3.         De beoordeling

Op grond van artikel 34a van de Pbw kan de directeur bepalen dat de gedetineerde die in een individueel regime of in een extra beveiligde inrichting verblijft, dag en nacht door middel van een camera wordt geobserveerd. Cameraobservatie kan worden toegepast, indien dit noodzakelijk is in het belang van de handhaving van de orde en veiligheid in de inrichting of de ongestoorde tenuitvoerlegging van de vrijheidsbeneming. Verder kan de bescherming van de lichamelijke of geestelijke toestand van de gedetineerde aanleiding zijn hem door middel van een camera te observeren. Cameraobservatie kan ook worden toegepast, indien bij ontvluchting of schade aan de gezondheid van de gedetineerde grote maatschappelijke onrust zou kunnen ontstaan of ernstige schade zou kunnen worden toegebracht aan de betrekkingen van Nederland met andere staten of internationale organisaties. Uit de MvT behorend bij voormeld artikel kan worden afgeleid dat omstandigheden die niet direct voortvloeien uit de gedetineerde, zijn gedrag of lichamelijke toestand, aanleiding kunnen vormen voor cameraobservatie. In het bijzonder moet dan worden gedacht aan situaties waarin het delict waarvan de gedetineerde wordt verdacht of waarvoor hij is veroordeeld, grote maatschappelijke onrust heeft veroorzaakt of beroering heeft gewekt in de betrekkingen van Nederland met andere staten en met internationale organisaties. Te denken valt daarbij aan ernstige gewelds- of zedenmisdrijven, maar ook aan misdrijven tegen de veiligheid van de staat, misdrijven tegen de koninklijke waardigheid, misdrijven tegen hoofden van bevriende staten en andere internationaal beschermde personen, misdrijven betreffende de uitoefening van staatsplichten en staatsrechten, of terroristische misdrijven.
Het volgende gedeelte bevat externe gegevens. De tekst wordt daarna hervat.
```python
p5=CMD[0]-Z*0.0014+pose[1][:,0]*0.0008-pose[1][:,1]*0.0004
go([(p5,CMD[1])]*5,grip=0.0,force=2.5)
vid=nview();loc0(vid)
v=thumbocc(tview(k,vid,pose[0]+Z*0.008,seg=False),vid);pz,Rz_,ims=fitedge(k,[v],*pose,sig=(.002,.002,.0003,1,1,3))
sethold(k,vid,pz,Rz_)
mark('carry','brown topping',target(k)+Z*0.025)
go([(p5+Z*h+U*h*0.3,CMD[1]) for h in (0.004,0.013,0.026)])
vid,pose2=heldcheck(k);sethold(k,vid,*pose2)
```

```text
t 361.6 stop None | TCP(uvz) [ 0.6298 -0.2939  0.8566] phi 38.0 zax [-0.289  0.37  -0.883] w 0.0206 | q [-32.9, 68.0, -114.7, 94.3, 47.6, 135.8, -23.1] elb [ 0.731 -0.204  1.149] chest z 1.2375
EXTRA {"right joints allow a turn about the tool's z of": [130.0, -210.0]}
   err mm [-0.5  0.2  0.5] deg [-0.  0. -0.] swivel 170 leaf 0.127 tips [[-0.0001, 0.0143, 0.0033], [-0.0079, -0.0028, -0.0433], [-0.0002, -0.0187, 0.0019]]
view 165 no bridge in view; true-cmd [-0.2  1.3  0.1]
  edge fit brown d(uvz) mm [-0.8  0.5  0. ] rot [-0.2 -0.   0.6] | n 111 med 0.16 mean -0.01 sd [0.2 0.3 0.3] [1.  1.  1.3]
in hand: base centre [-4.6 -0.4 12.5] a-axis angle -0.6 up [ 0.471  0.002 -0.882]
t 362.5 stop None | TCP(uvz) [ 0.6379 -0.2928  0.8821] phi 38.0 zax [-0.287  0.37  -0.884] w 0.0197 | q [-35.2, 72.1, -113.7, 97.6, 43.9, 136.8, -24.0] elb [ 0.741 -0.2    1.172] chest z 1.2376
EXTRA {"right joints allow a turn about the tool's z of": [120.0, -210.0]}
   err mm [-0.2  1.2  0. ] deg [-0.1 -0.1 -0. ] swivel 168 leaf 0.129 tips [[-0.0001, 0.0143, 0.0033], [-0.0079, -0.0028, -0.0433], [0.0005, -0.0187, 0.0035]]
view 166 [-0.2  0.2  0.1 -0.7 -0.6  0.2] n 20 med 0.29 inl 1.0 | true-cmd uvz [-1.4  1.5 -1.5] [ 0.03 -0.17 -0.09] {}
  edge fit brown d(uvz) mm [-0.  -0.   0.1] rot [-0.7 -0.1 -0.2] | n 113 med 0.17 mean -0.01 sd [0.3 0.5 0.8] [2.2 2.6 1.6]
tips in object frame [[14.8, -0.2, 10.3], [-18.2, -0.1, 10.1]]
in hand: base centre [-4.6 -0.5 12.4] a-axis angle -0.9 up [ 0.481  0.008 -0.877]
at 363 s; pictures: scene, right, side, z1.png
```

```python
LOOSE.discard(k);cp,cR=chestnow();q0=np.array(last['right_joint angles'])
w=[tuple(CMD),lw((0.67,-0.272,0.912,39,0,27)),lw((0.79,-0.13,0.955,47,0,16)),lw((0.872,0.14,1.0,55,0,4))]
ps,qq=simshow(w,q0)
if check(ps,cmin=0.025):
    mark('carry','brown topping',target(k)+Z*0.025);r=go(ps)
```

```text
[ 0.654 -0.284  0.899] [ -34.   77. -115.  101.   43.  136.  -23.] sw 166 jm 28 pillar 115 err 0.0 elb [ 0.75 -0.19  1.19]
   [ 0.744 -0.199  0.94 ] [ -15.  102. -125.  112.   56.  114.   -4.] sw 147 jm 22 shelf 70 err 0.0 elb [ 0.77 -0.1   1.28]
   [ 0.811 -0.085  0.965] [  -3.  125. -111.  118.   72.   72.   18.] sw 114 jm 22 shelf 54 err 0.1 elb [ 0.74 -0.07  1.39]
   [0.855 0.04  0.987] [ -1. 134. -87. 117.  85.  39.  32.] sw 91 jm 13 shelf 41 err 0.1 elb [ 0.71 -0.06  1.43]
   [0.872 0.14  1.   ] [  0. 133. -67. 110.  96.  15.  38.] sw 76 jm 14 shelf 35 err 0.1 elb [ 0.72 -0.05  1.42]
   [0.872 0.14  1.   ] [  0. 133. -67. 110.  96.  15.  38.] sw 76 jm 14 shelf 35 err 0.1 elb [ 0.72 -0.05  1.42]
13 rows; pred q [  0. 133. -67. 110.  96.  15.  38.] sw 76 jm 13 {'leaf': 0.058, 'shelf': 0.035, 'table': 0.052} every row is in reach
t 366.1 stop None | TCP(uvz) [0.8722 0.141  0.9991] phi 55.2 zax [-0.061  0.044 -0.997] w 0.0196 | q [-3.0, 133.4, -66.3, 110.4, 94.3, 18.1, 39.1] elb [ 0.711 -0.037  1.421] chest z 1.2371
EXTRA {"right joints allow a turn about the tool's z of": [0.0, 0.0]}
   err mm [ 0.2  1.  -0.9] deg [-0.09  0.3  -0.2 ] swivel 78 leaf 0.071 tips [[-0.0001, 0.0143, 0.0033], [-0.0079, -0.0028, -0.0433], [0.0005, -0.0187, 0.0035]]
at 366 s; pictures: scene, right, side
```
Doorslaggevend is dat de ontstane maatschappelijke onrust of de beroering in de betrekkingen van Nederland met andere staten en met internationale organisaties de handhaving van de orde of de veiligheid in de inrichting en de ongestoorde tenuitvoerlegging van de vrijheidsbeneming in een bijzondere sleutel zet. Wanneer de gedetineerde tijdens de detentie iets overkomt of wanneer hij ontvlucht, zou dit onvoorziene en ernstige gevolgen kunnen hebben voor de openbare orde, de democratische rechtsorde of de betrekkingen met andere staten of internationale organisaties. De rechtspositie van de gedetineerde, in het bijzonder zijn recht op privacy dat door de detentie toch al aan beperkingen onderhevig is, dient in dit licht te worden afgewogen tegen het belang van de voorkoming van ontvluchting of mogelijke schade aan zijn gezondheid in welke vorm dan ook.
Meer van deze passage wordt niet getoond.